Mortgage rates decline sharply to 8-month low

By Martin Crutsinger
Associated Press

WASHINGTON — Rates on 30-year mortgages fell sharply this week to the lowest level in eight months, reflecting easing inflation concerns.

Mortgage giant Freddie Mac reported yesterday that 30-year fixed-rate mortgages dipped to 6.24 percent, down from 6.33 percent last week. The decline pushed rates to the lowest level since March 2 when they also stood at 6.24 percent.

Analysts attributed this week's drop to further good news on inflation as both consumer and wholesale prices registered big drops.

"Both long- and short-term mortgage rates fell this week on early signs the threat of inflation may be waning," said Frank Nothaft, chief economist at Freddie Mac.

He said that the falling mortgage rates should help cushion the downturn in housing. Sales have fallen sharply this year after setting records for five consecutive years.

"We've probably seen the worst of the housing slump, although it may not have entirely bottomed out yet," Nothaft said.

The big slump in housing trimmed economic growth by more than 1 percentage point in the third quarter.
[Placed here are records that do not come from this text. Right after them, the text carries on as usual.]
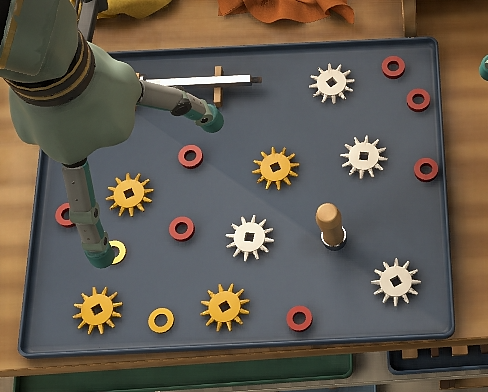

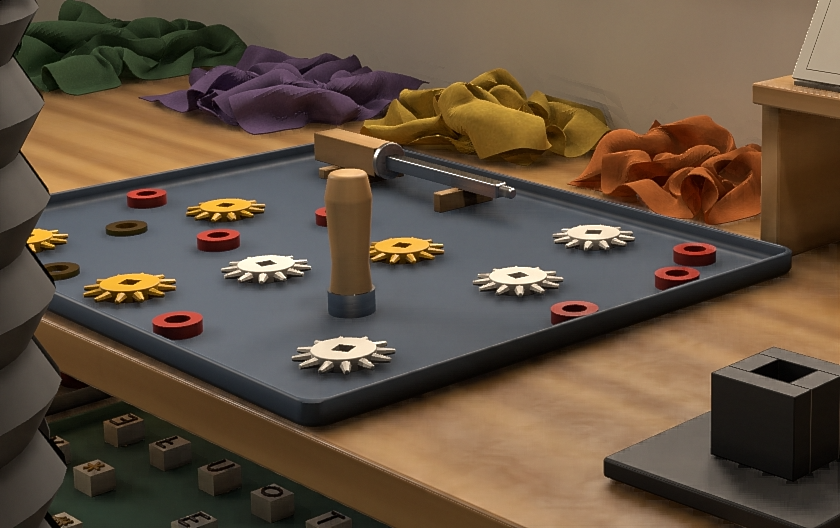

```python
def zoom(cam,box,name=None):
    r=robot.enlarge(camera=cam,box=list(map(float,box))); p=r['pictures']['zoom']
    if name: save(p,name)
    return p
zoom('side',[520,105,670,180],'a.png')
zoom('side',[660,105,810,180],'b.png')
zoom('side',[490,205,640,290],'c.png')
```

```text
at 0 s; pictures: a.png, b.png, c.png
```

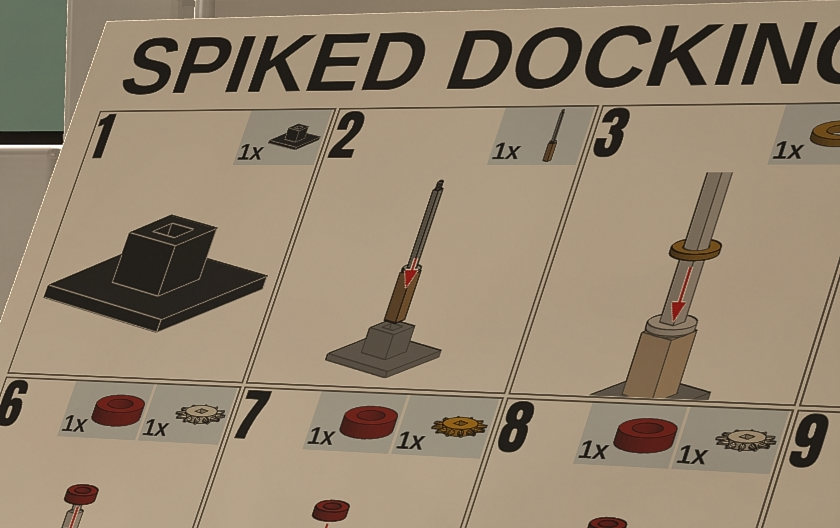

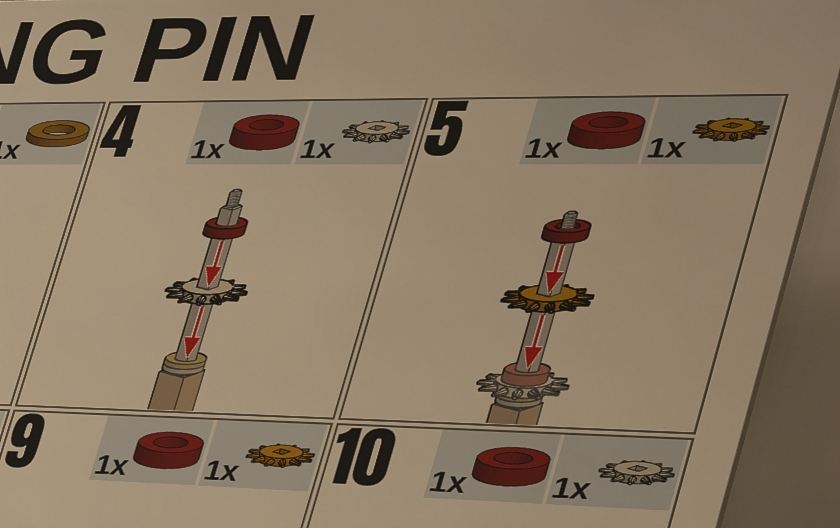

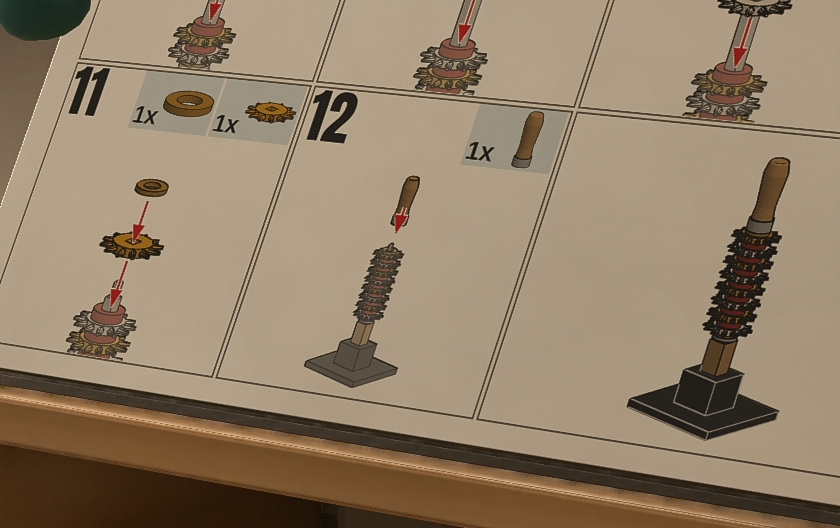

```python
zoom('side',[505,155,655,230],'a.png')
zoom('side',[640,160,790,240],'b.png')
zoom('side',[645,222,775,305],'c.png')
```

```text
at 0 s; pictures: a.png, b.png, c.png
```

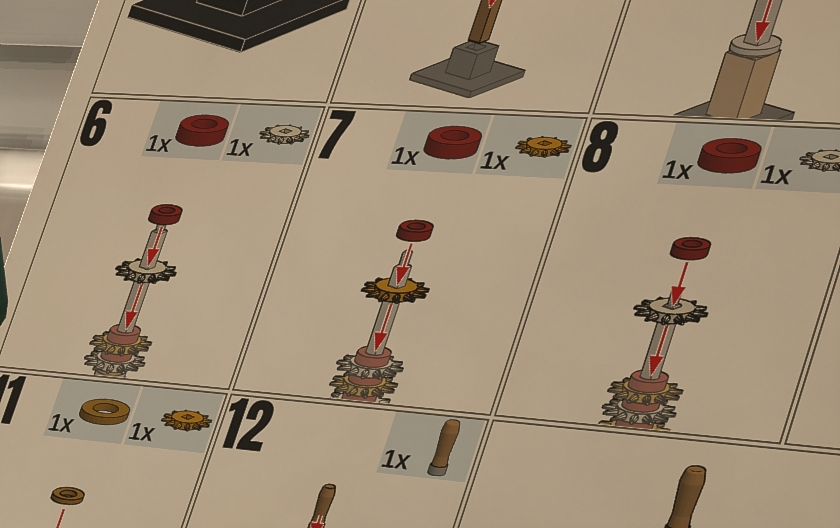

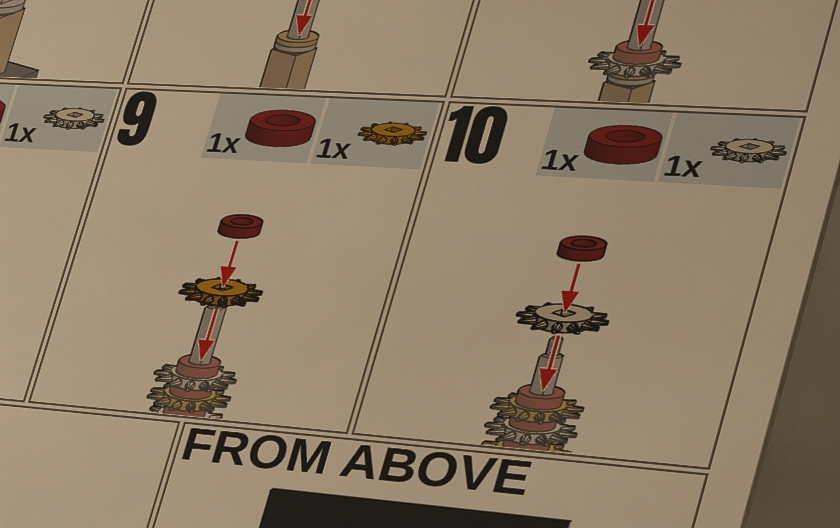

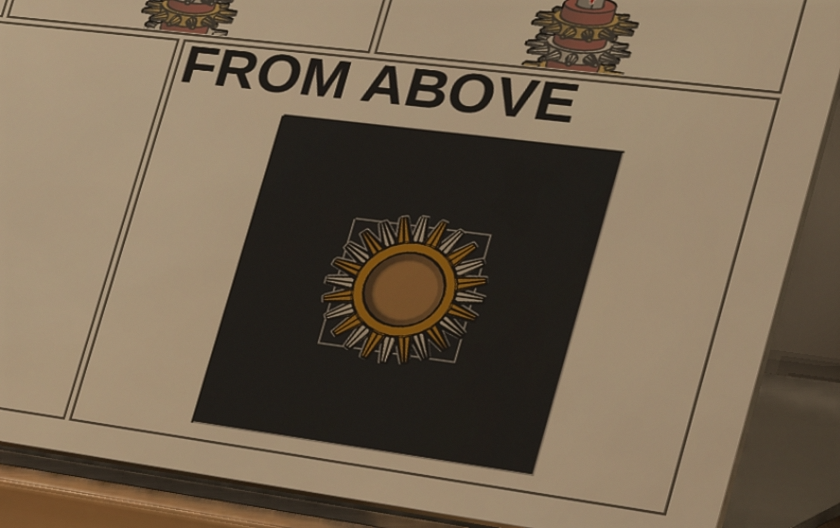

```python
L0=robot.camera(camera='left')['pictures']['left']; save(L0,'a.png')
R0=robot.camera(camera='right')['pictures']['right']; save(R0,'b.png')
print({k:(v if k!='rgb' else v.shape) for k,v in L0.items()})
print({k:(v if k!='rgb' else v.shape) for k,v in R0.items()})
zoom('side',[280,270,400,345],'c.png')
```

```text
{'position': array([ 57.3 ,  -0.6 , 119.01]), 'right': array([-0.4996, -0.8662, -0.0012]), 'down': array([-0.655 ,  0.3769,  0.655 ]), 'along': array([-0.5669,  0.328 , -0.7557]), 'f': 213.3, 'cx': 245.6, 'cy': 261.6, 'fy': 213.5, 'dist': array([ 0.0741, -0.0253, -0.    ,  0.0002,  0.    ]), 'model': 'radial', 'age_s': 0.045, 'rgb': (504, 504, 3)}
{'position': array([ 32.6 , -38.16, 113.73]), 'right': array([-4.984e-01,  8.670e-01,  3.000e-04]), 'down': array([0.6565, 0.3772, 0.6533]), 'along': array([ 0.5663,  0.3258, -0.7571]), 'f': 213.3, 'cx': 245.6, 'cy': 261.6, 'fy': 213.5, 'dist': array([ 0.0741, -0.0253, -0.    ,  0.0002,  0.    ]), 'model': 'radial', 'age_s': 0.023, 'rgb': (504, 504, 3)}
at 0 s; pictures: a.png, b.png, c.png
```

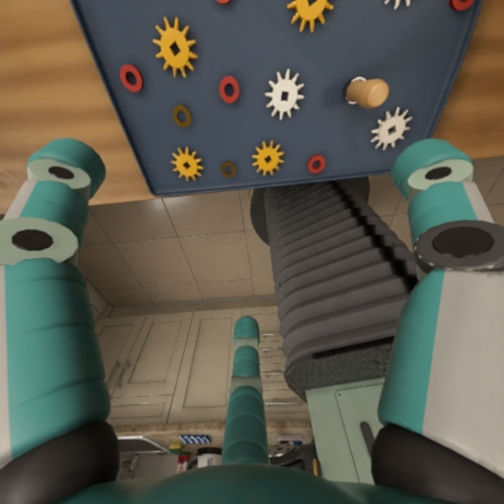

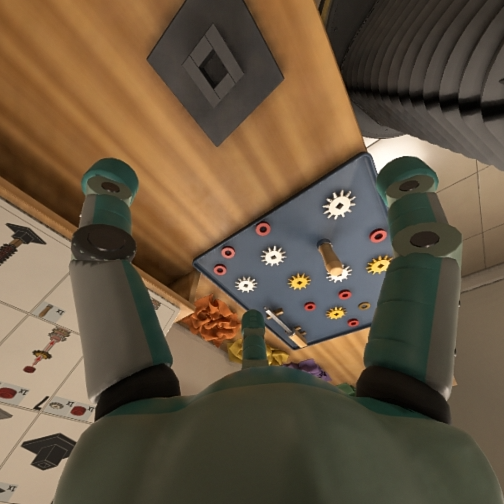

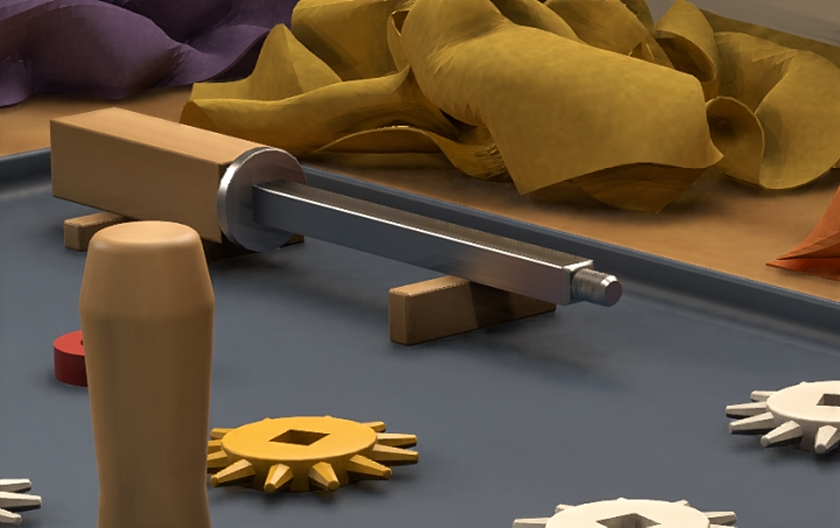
All categories of mortgage rates surveyed by Freddie Mac showed declines this week.

Rates on 15-year fixed-rate mortgages, a popular choice for refinancing, averaged 5.94 percent, down from 6.04 percent last week.

Rates on one-year adjustable-rate mortgages dipped to 5.53 percent, down from 5.55 percent last week.

Five-year adjustable rate mortgages dropped to 6.04 percent from 6.08 percent last week.

The mortgage rates do not include add-on fees known as points. All four categories of mortgages carried a nationwide average fee of 0.5 point.

A year ago, 30-year mortgages averaged 6.33 percent, while 15-year mortgages stood at 5.90 percent, one-year ARMs were at 5.20 percent and five-year ARMs at 5.86 percent.